Yo me ofendí. No recordaba cada año distinto con dolor y claridad.
Podría haber dicho la edad que tenía cuando iba a ver los trajes de noche en el
escaparate de Benbow´s Ladies´Wear. Cada semana, durante todo el invierno, un
traje nuevo, iluminado –el de lentejuelas y tui, el rosa y lila, el zafiro, el
narciso trompón–, y yo, una adoradora de la fangosa acera. Podría haber dicho
la edad que tenía cuando falsifiqué la firma de mi madre en un boletín de malas
notas, cuando tuve el sarampión, cuando empapelamos la habitación delantera.
Pero los años en que Judith y Nichola eran pequeñas, cuando yo vivía con su
padre, sí, borrosos sería la palabra adecuada. Recuerdo tender pañales, recoger
y doblar pañales; puedo recordar las cocinas de dos casas y dónde estaba el
cesto de la ropa. Recuerdo los programas de televisión: Popeye el marino, Los tres secuces, Divertirama. Cuando empezaba Divertirama era el momento de dar la luz
y hacer la cena. Pero no podía diferenciar los años. Vivíamos en las afueras de
Vancouver en un barrio dormitorio: dormir, dormitorio, dormilón…, algo así.
Entonces estaba siempre soñolienta; el embarazo me daba sueño, y los biberones
nocturnos, y la lluvia incesante de la costa Oeste.

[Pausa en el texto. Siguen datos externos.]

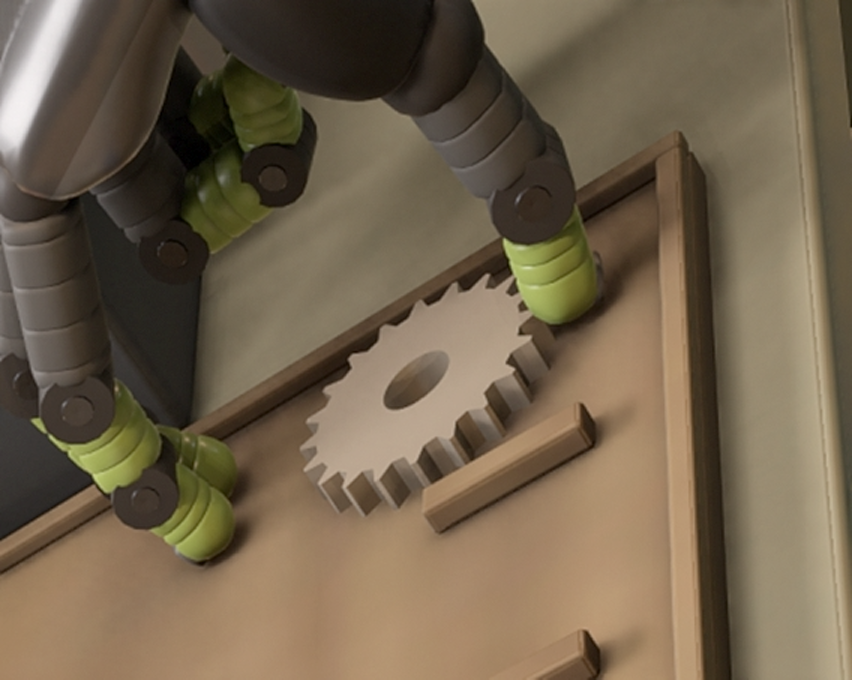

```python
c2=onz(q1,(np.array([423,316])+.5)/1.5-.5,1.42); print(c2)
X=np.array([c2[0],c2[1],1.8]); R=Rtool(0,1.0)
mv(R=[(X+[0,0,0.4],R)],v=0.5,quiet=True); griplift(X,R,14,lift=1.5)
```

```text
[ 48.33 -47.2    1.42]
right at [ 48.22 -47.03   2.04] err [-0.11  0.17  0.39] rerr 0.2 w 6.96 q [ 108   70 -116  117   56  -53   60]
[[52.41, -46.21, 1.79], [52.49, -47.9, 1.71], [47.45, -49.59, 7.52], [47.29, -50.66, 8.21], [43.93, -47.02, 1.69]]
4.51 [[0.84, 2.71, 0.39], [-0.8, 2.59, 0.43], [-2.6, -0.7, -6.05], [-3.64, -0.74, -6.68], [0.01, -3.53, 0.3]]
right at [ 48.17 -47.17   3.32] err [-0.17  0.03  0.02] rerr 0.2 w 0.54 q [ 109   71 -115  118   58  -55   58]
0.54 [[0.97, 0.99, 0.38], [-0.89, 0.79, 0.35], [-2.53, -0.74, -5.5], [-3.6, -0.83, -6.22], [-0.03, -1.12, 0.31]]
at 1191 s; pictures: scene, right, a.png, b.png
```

Oscuros cedros goteando, el laurel brillante goteando, las esposas
bostezando, sesteando, haciendo visitas, bebiendo café y doblando pañales; los
maridos llegando a casa por la noche desde la ciudad atravesando el agua. Cada
noche le daba un beso a mi marido cuando llegaba a casa con su Burberry
empapada y esperaba que me despertara; servía carne y patatas y una de las
cuatro verduras que él toleraba. Comía con un apetito voraz, y luego se quedaba
dormido en el sofá de la sala. Nos habíamos convertido en una pareja de
caricatura, más de mediana edad a nuestros veinte años de lo que seríamos en la
edad madura.
Esos torpes años son los años que nuestras hijas recordarán toda su
vida. Rincones de los patios que yo nunca visité permanecerán en sus mentes.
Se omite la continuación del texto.